Sharon’s plan to uproot Jewish settlements from the Gaza Strip and parts of the northern West Bank could also be imperiled by the parliamentary turmoil. His initiative enjoys wide popular support but has raised howls of protest from what was once the Israeli leader’s most loyal political base, the pro-settler constituency. The measure has already cleared early parliamentary hurdles and will face another crucial test in March.

Analysts generally agree that if Sharon’s government folds and early elections are called, potential hard-line successors such as Finance Minister Benjamin Netanyahu are unlikely to push ahead with a Gaza withdrawal, which is envisioned to take place next year.

Israeli coalition politics are a highly theatrical affair, with brinkmanship and abrupt abandonment of passionately stated positions a frequent part of the discourse. Many political observers say this coalition crisis, for all its sound and fury, may prove just as evanescent as have many in the past.

The resolutely secular Shinui Party had signaled before the vote on the first reading of the annual budget that it intended to defy Sharon over funding earmarked for the ultra-Orthodox community. The Israeli leader in turn had made it clear that there would be consequences if it did.

Advertisement

The prime minister fired Shinui’s five Cabinet ministers within moments of his humiliating 69-43 parliamentary defeat, calling the dissenters into his Knesset office one by one as if summoning them to the woodshed.

Science Minister Victor Brailovsky, dismissed only two days after being sworn in, offered up some humor when asked to assess his brief tenure. “I can honestly say I did not make even one mistake during my term in office,” he told Israel Radio.

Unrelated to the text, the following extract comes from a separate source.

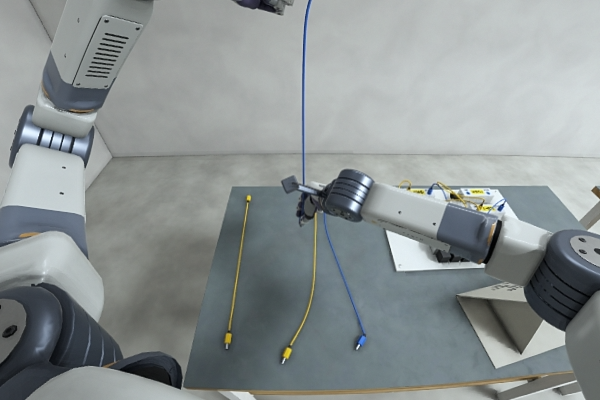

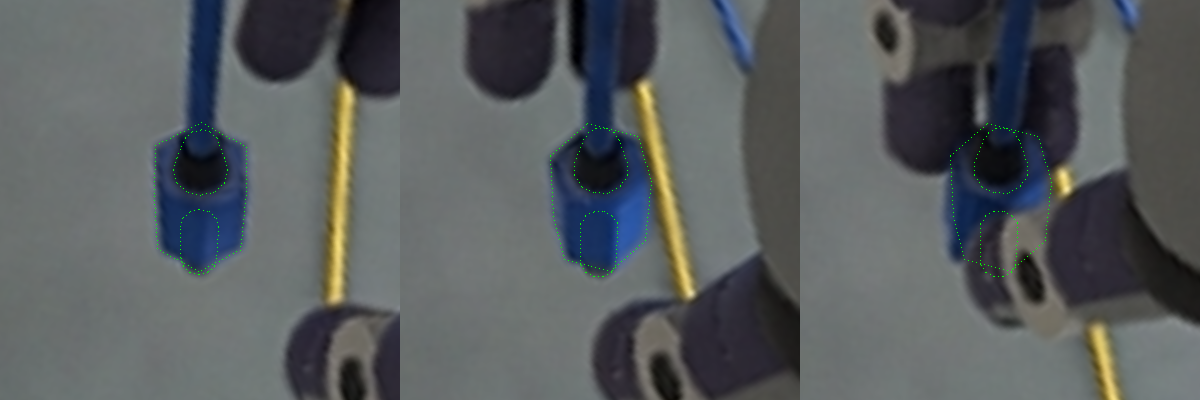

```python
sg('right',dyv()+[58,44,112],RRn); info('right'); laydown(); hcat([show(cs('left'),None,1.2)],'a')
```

Failure to pass a final budget would trigger the government’s automatic resignation, but the budget-consideration process is just beginning, and Sharon does not face a deadline on it until March 31. The blueprint has been highly controversial, with left-leaning parties such as Labor opposing its sharp reductions in social spending.

The next possible confrontation between Sharon and his opponents can come Monday, when the Knesset is in session and a “no confidence” motion can be brought forth.

Shinui’s showdown with Sharon was triggered by the prime minister’s allocation of about $65 million in subsidies to be disbursed via a religious political party called United Torah Judaism.

Shinui, which holds 15 parliamentary seats, made its best showing ever in the last elections by promising to curb the legislative influence and budgetary clout of religious parties.

Advertisement

Labor is the second-largest parliamentary faction, commanding 22 seats. If combined with the Likud’s 40 lawmakers, Sharon would again have a majority, which he probably would try to bolster by courting religious parties as well.

The Central Committee of Sharon’s Likud Party has already rejected the idea of an alliance with Labor. But Sharon can reconvene the policymaking body and appeal to the self-interest of its members, arguing that unless he brings Labor into the coalition, some Likud lawmakers will be likely to lose their Knesset seats in any early elections.

“Now we can go back to the party center, start rebuilding,” said Likud lawmaker Roni Bar-On.

Working in the prime minister’s favor is a distinct lack of public enthusiasm for early elections, which would be the third national vote in less than four years.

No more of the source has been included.